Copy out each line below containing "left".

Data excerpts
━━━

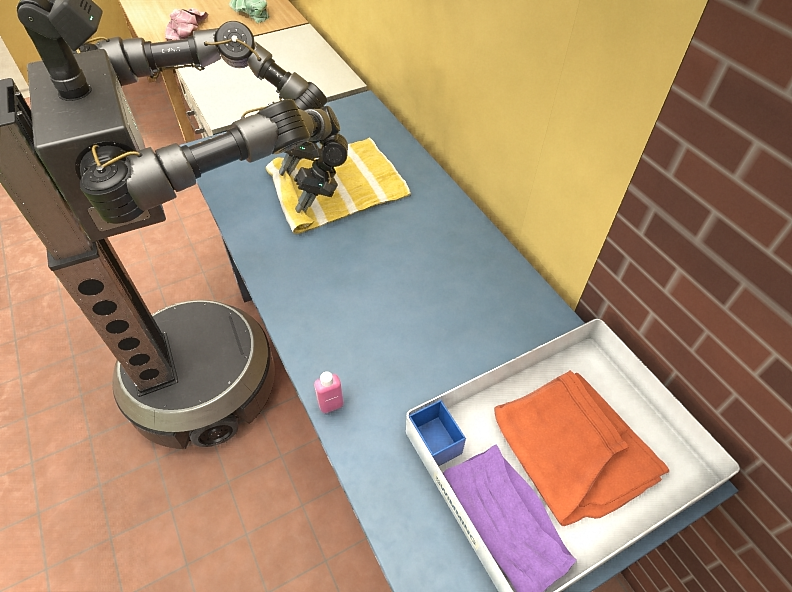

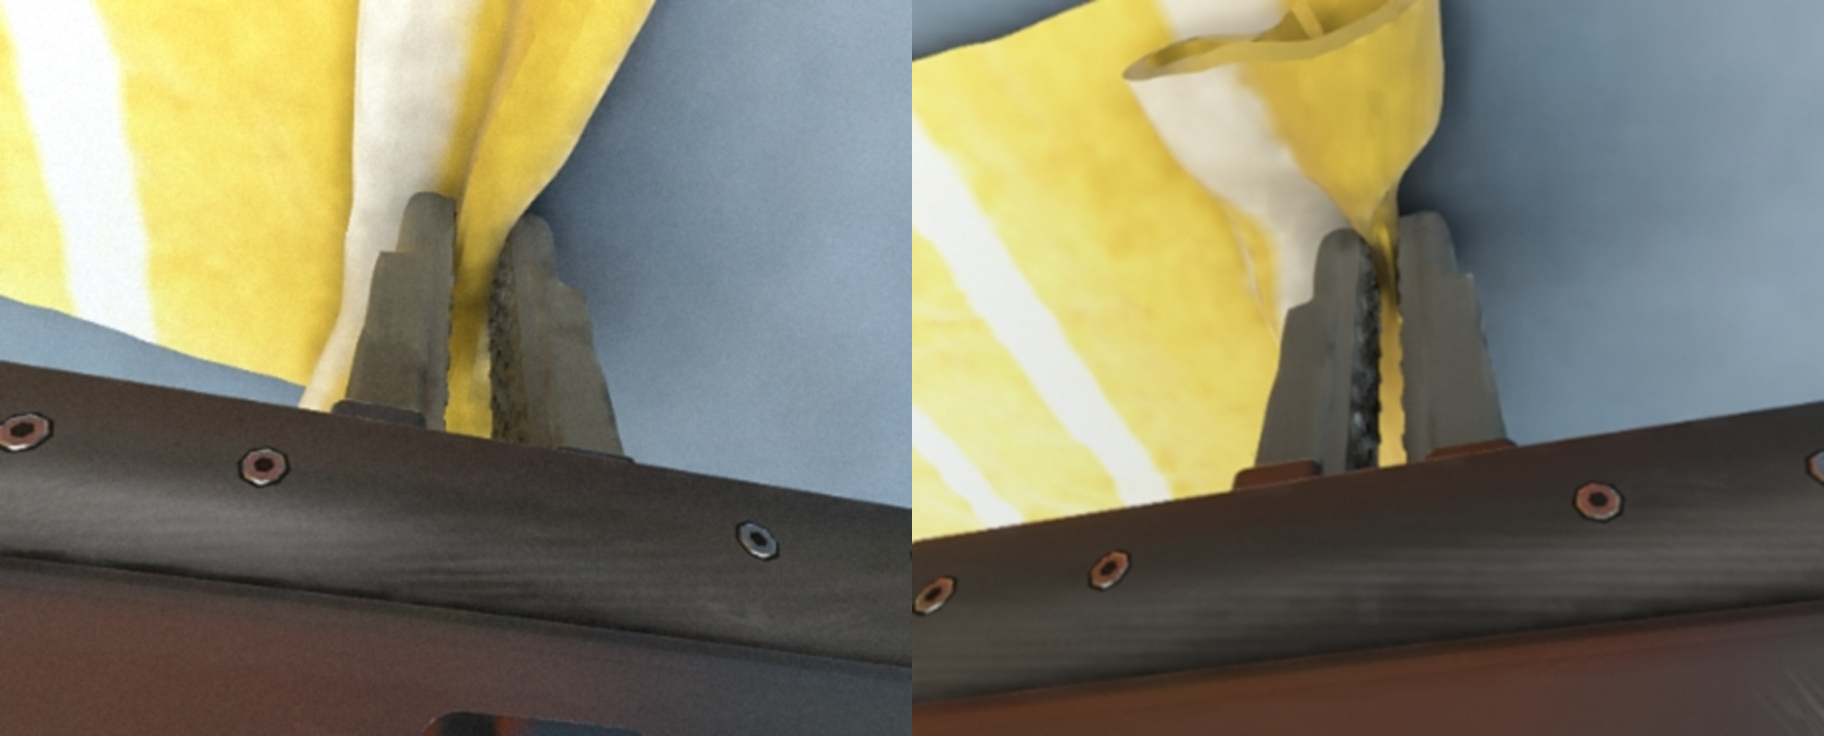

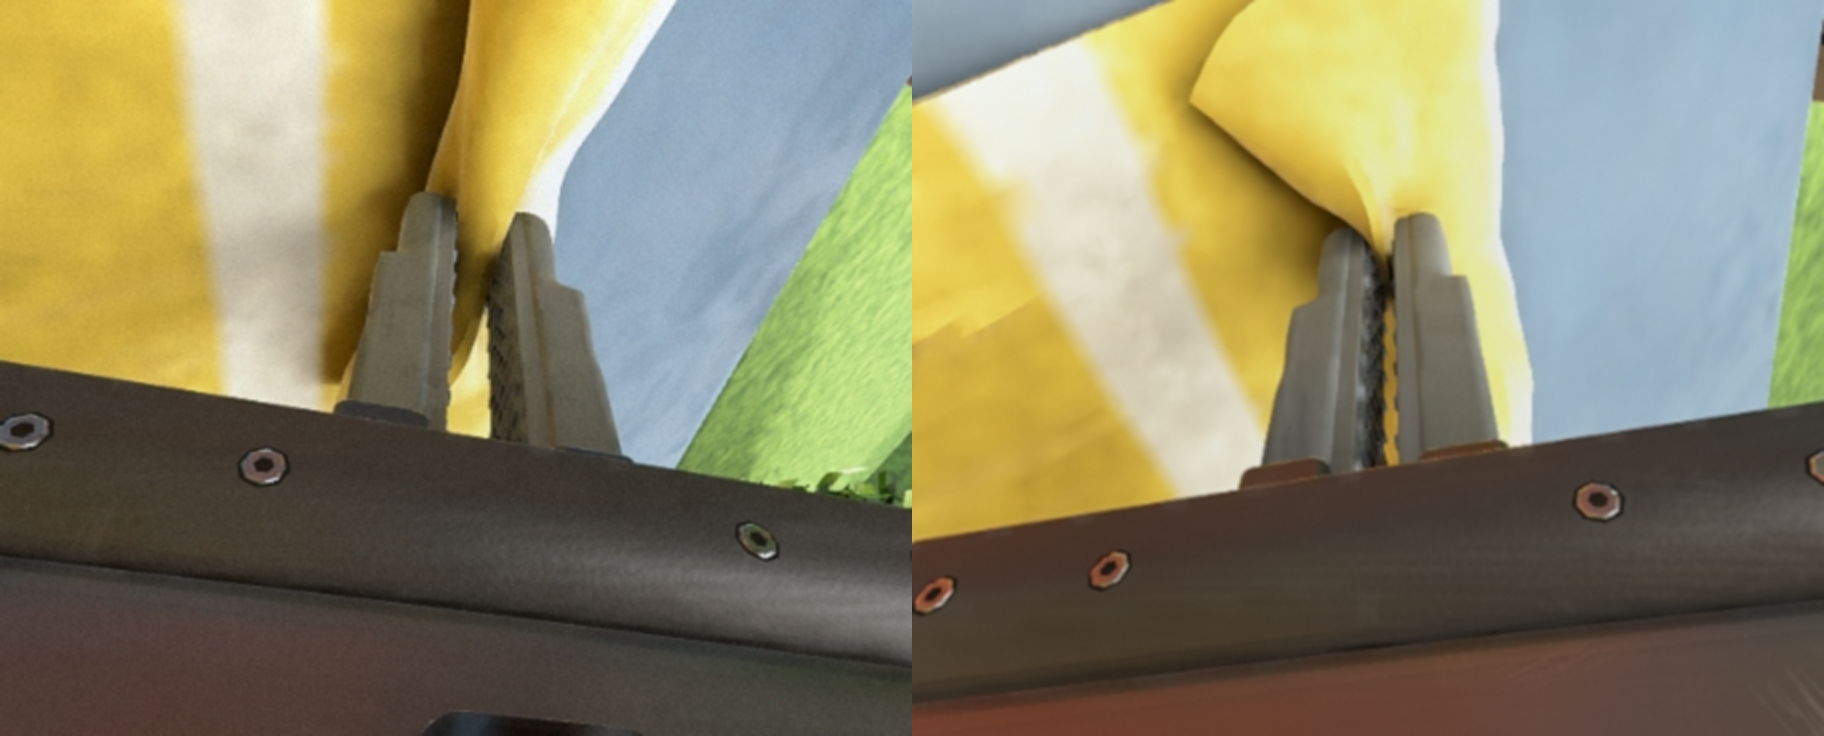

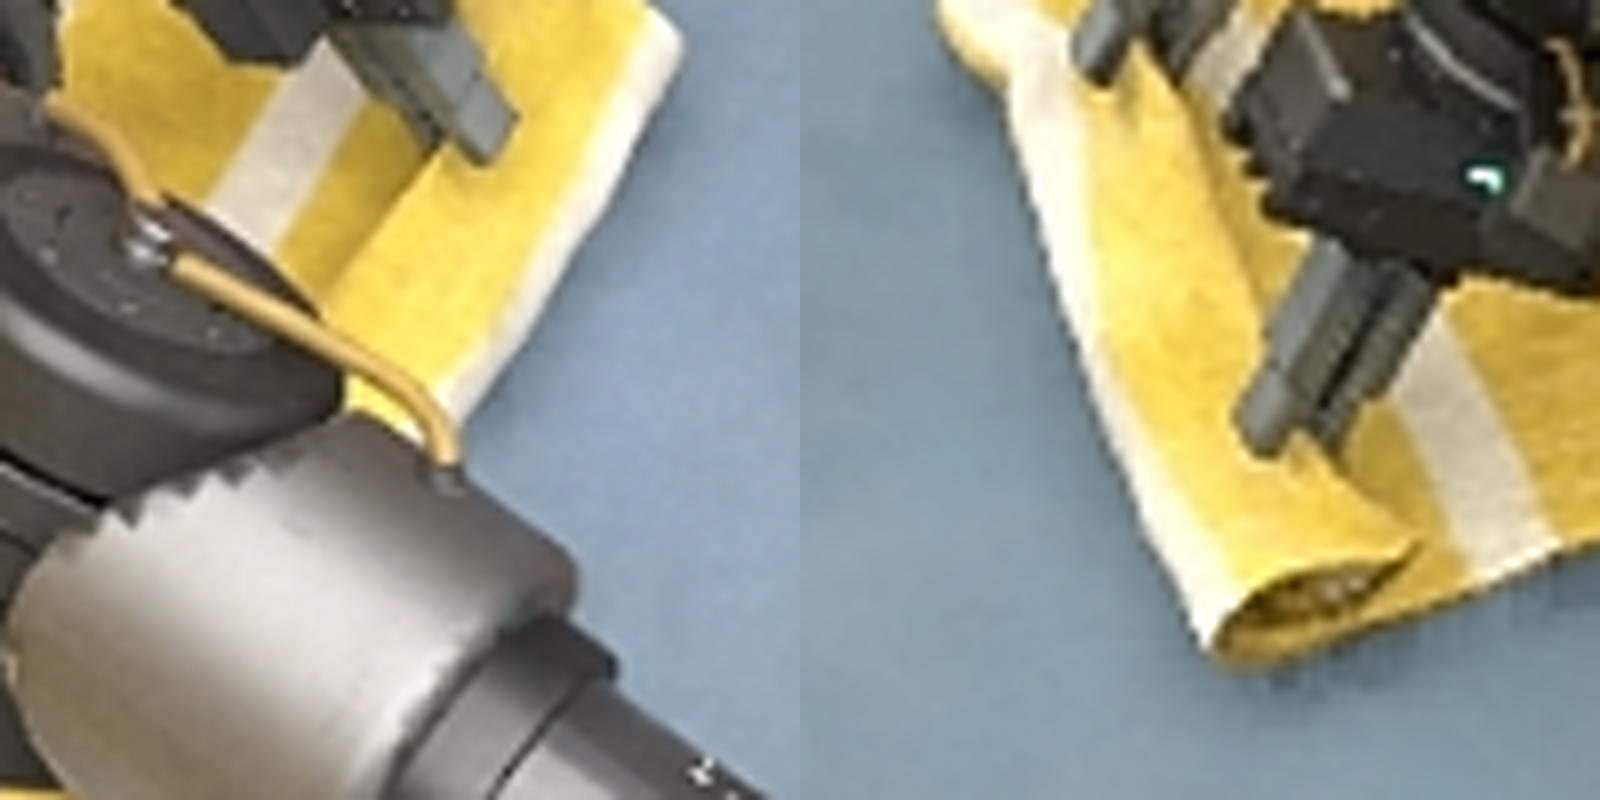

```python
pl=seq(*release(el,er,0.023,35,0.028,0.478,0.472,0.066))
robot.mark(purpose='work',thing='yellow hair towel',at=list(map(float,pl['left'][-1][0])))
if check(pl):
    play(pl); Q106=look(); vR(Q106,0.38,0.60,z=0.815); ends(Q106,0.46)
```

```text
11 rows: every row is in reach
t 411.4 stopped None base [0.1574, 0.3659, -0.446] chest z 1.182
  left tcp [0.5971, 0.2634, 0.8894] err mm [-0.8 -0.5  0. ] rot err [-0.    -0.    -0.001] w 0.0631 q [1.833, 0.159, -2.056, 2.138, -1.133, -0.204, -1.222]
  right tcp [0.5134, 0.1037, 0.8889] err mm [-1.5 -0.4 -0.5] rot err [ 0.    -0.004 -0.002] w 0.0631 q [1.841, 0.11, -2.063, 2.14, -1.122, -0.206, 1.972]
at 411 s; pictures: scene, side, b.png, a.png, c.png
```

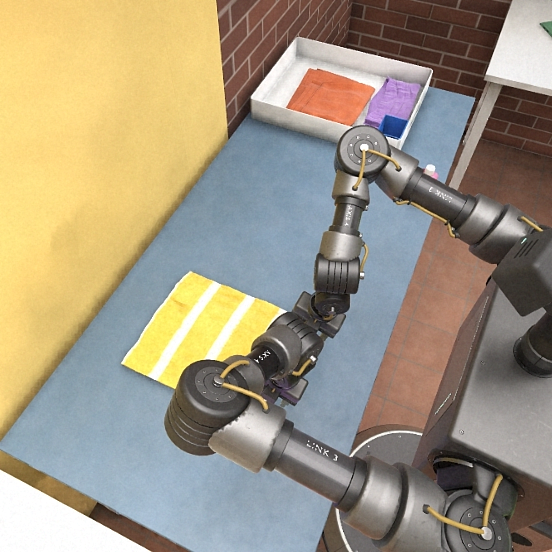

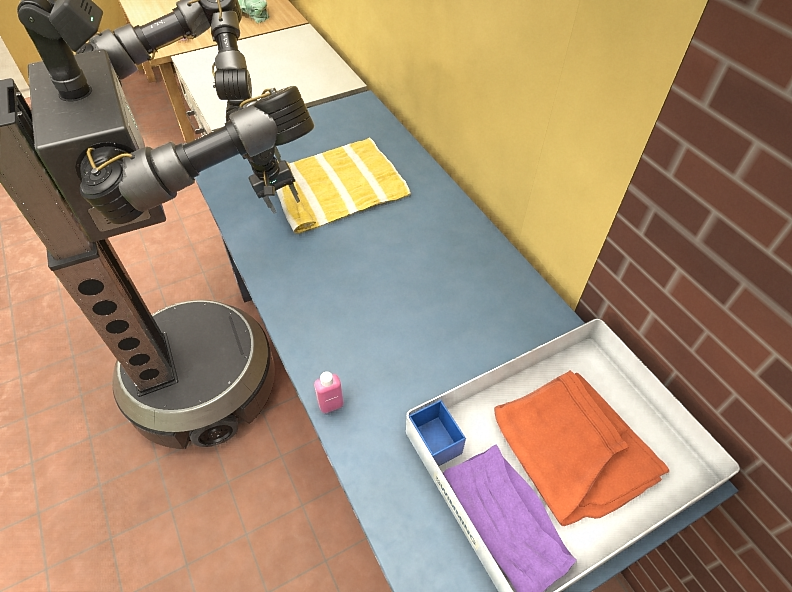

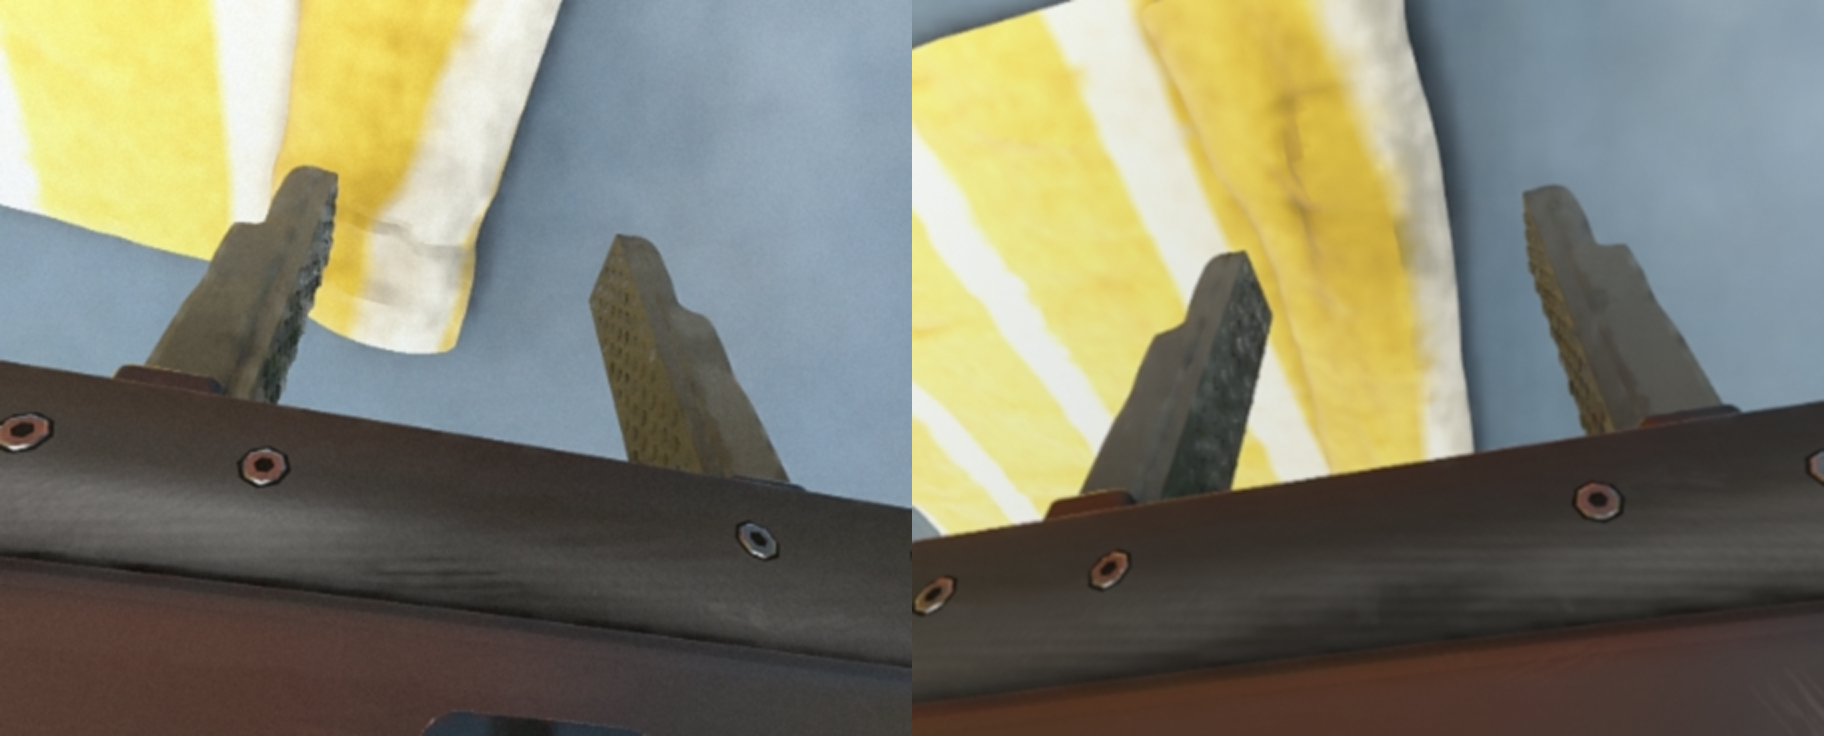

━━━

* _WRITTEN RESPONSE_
robot.mark(purpose='work',thing='yellow hair towel',at=list(map(float,pl['left'][-1][0])))
  left tcp [0.5971, 0.2634, 0.8894] err mm [-0.8 -0.5  0. ] rot err [-0.    -0.    -0.001] w 0.0631 q [1.833, 0.159, -2.056, 2.138, -1.133, -0.204, -1.222]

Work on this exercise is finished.